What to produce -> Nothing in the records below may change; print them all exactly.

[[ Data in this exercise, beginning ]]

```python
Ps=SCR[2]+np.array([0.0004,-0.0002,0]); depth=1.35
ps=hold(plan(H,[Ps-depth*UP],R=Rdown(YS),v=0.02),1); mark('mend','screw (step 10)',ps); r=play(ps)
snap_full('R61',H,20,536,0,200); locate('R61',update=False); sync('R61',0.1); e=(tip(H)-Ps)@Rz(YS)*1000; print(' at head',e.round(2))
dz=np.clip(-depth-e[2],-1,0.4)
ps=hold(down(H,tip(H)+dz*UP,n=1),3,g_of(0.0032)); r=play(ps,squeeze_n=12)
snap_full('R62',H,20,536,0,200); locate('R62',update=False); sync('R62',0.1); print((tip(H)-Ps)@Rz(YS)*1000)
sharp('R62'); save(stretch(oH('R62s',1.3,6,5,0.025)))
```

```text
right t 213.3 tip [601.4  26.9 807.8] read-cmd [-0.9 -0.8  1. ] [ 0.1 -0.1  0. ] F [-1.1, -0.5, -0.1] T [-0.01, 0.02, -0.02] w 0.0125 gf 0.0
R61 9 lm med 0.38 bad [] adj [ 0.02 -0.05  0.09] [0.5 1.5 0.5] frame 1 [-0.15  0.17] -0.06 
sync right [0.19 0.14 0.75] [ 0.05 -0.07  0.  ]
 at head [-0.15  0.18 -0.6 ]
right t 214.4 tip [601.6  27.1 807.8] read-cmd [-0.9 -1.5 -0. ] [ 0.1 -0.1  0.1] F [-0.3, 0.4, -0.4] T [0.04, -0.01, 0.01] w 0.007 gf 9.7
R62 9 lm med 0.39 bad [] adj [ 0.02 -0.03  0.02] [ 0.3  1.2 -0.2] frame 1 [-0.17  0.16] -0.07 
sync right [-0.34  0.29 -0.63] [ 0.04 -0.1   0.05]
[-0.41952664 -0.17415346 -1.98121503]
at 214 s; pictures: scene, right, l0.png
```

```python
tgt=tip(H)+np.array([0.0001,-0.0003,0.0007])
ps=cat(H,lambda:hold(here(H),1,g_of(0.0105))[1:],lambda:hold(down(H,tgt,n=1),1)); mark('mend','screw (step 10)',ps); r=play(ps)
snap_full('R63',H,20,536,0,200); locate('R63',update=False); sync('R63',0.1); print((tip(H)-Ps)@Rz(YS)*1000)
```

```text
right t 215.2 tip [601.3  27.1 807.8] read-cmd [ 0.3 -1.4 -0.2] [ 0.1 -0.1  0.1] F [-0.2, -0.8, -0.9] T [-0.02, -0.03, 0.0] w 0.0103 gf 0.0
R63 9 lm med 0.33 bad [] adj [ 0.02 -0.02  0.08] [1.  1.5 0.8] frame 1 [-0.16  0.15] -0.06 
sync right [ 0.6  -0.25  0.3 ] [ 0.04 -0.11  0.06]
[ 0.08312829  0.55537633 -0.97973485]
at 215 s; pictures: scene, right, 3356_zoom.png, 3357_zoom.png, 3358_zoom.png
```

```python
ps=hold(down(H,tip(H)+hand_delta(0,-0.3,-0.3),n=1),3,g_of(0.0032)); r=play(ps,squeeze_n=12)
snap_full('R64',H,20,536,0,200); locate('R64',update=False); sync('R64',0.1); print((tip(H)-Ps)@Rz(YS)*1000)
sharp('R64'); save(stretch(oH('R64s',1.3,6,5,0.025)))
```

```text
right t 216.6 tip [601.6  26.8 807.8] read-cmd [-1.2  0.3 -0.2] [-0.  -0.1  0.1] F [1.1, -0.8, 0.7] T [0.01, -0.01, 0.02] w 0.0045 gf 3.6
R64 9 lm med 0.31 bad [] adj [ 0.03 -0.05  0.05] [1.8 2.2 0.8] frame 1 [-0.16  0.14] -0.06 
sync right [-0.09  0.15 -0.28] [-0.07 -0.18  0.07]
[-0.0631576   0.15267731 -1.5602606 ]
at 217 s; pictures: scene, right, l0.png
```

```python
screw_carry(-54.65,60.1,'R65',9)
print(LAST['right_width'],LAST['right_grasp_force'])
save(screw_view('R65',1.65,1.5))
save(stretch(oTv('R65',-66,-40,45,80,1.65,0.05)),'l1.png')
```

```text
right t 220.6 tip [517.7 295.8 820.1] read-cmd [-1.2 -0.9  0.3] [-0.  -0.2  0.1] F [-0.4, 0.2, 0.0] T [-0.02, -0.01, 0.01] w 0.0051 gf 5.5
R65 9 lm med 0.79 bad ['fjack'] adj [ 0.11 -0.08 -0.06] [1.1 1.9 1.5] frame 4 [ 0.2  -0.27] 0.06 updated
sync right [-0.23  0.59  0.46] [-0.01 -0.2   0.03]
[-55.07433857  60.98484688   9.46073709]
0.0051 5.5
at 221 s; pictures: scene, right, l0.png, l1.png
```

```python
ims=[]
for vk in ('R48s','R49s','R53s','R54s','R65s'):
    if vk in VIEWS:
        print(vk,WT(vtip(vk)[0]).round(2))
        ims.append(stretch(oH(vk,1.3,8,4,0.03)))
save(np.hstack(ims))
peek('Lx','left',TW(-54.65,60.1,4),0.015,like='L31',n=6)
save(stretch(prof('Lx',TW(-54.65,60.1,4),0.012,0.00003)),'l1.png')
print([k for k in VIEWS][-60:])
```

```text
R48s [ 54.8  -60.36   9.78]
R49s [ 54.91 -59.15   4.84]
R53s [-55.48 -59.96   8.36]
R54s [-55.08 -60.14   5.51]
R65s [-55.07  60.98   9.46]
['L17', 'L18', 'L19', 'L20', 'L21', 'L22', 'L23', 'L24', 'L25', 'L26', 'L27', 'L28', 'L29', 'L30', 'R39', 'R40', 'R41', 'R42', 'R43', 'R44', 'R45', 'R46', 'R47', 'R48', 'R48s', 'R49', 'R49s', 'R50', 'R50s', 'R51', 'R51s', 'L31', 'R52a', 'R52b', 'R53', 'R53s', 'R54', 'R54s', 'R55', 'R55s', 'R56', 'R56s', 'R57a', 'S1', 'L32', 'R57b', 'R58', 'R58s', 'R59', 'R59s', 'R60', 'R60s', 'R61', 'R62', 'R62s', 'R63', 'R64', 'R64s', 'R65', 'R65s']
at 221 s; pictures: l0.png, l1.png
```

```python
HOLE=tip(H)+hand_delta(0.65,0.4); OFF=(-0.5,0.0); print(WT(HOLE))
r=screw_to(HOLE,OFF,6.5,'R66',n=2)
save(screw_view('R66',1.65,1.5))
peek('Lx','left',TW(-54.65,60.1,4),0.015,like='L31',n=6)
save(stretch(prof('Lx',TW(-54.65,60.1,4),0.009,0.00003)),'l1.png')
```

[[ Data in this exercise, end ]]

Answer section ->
```python
Ps=SCR[2]+np.array([0.0004,-0.0002,0]); depth=1.35
ps=hold(plan(H,[Ps-depth*UP],R=Rdown(YS),v=0.02),1); mark('mend','screw (step 10)',ps); r=play(ps)
snap_full('R61',H,20,536,0,200); locate('R61',update=False); sync('R61',0.1); e=(tip(H)-Ps)@Rz(YS)*1000; print(' at head',e.round(2))
dz=np.clip(-depth-e[2],-1,0.4)
ps=hold(down(H,tip(H)+dz*UP,n=1),3,g_of(0.0032)); r=play(ps,squeeze_n=12)
snap_full('R62',H,20,536,0,200); locate('R62',update=False); sync('R62',0.1); print((tip(H)-Ps)@Rz(YS)*1000)
sharp('R62'); save(stretch(oH('R62s',1.3,6,5,0.025)))
```

```text
right t 213.3 tip [601.4  26.9 807.8] read-cmd [-0.9 -0.8  1. ] [ 0.1 -0.1  0. ] F [-1.1, -0.5, -0.1] T [-0.01, 0.02, -0.02] w 0.0125 gf 0.0
R61 9 lm med 0.38 bad [] adj [ 0.02 -0.05  0.09] [0.5 1.5 0.5] frame 1 [-0.15  0.17] -0.06 
sync right [0.19 0.14 0.75] [ 0.05 -0.07  0.  ]
 at head [-0.15  0.18 -0.6 ]
right t 214.4 tip [601.6  27.1 807.8] read-cmd [-0.9 -1.5 -0. ] [ 0.1 -0.1  0.1] F [-0.3, 0.4, -0.4] T [0.04, -0.01, 0.01] w 0.007 gf 9.7
R62 9 lm med 0.39 bad [] adj [ 0.02 -0.03  0.02] [ 0.3  1.2 -0.2] frame 1 [-0.17  0.16] -0.07 
sync right [-0.34  0.29 -0.63] [ 0.04 -0.1   0.05]
[-0.41952664 -0.17415346 -1.98121503]
at 214 s; pictures: scene, right, l0.png
```

```python
tgt=tip(H)+np.array([0.0001,-0.0003,0.0007])
ps=cat(H,lambda:hold(here(H),1,g_of(0.0105))[1:],lambda:hold(down(H,tgt,n=1),1)); mark('mend','screw (step 10)',ps); r=play(ps)
snap_full('R63',H,20,536,0,200); locate('R63',update=False); sync('R63',0.1); print((tip(H)-Ps)@Rz(YS)*1000)
```

```text
right t 215.2 tip [601.3  27.1 807.8] read-cmd [ 0.3 -1.4 -0.2] [ 0.1 -0.1  0.1] F [-0.2, -0.8, -0.9] T [-0.02, -0.03, 0.0] w 0.0103 gf 0.0
R63 9 lm med 0.33 bad [] adj [ 0.02 -0.02  0.08] [1.  1.5 0.8] frame 1 [-0.16  0.15] -0.06 
sync right [ 0.6  -0.25  0.3 ] [ 0.04 -0.11  0.06]
[ 0.08312829  0.55537633 -0.97973485]
at 215 s; pictures: scene, right, 3356_zoom.png, 3357_zoom.png, 3358_zoom.png
```

```python
ps=hold(down(H,tip(H)+hand_delta(0,-0.3,-0.3),n=1),3,g_of(0.0032)); r=play(ps,squeeze_n=12)
snap_full('R64',H,20,536,0,200); locate('R64',update=False); sync('R64',0.1); print((tip(H)-Ps)@Rz(YS)*1000)
sharp('R64'); save(stretch(oH('R64s',1.3,6,5,0.025)))
```

```text
right t 216.6 tip [601.6  26.8 807.8] read-cmd [-1.2  0.3 -0.2] [-0.  -0.1  0.1] F [1.1, -0.8, 0.7] T [0.01, -0.01, 0.02] w 0.0045 gf 3.6
R64 9 lm med 0.31 bad [] adj [ 0.03 -0.05  0.05] [1.8 2.2 0.8] frame 1 [-0.16  0.14] -0.06 
sync right [-0.09  0.15 -0.28] [-0.07 -0.18  0.07]
[-0.0631576   0.15267731 -1.5602606 ]
at 217 s; pictures: scene, right, l0.png
```

```python
screw_carry(-54.65,60.1,'R65',9)
print(LAST['right_width'],LAST['right_grasp_force'])
save(screw_view('R65',1.65,1.5))
save(stretch(oTv('R65',-66,-40,45,80,1.65,0.05)),'l1.png')
```

```text
right t 220.6 tip [517.7 295.8 820.1] read-cmd [-1.2 -0.9  0.3] [-0.  -0.2  0.1] F [-0.4, 0.2, 0.0] T [-0.02, -0.01, 0.01] w 0.0051 gf 5.5
R65 9 lm med 0.79 bad ['fjack'] adj [ 0.11 -0.08 -0.06] [1.1 1.9 1.5] frame 4 [ 0.2  -0.27] 0.06 updated
sync right [-0.23  0.59  0.46] [-0.01 -0.2   0.03]
[-55.07433857  60.98484688   9.46073709]
0.0051 5.5
at 221 s; pictures: scene, right, l0.png, l1.png
```

```python
ims=[]
for vk in ('R48s','R49s','R53s','R54s','R65s'):
    if vk in VIEWS:
        print(vk,WT(vtip(vk)[0]).round(2))
        ims.append(stretch(oH(vk,1.3,8,4,0.03)))
save(np.hstack(ims))
peek('Lx','left',TW(-54.65,60.1,4),0.015,like='L31',n=6)
save(stretch(prof('Lx',TW(-54.65,60.1,4),0.012,0.00003)),'l1.png')
print([k for k in VIEWS][-60:])
```

```text
R48s [ 54.8  -60.36   9.78]
R49s [ 54.91 -59.15   4.84]
R53s [-55.48 -59.96   8.36]
R54s [-55.08 -60.14   5.51]
R65s [-55.07  60.98   9.46]
['L17', 'L18', 'L19', 'L20', 'L21', 'L22', 'L23', 'L24', 'L25', 'L26', 'L27', 'L28', 'L29', 'L30', 'R39', 'R40', 'R41', 'R42', 'R43', 'R44', 'R45', 'R46', 'R47', 'R48', 'R48s', 'R49', 'R49s', 'R50', 'R50s', 'R51', 'R51s', 'L31', 'R52a', 'R52b', 'R53', 'R53s', 'R54', 'R54s', 'R55', 'R55s', 'R56', 'R56s', 'R57a', 'S1', 'L32', 'R57b', 'R58', 'R58s', 'R59', 'R59s', 'R60', 'R60s', 'R61', 'R62', 'R62s', 'R63', 'R64', 'R64s', 'R65', 'R65s']
at 221 s; pictures: l0.png, l1.png
```

```python
HOLE=tip(H)+hand_delta(0.65,0.4); OFF=(-0.5,0.0); print(WT(HOLE))
r=screw_to(HOLE,OFF,6.5,'R66',n=2)
save(screw_view('R66',1.65,1.5))
peek('Lx','left',TW(-54.65,60.1,4),0.015,like='L31',n=6)
save(stretch(prof('Lx',TW(-54.65,60.1,4),0.009,0.00003)),'l1.png')
```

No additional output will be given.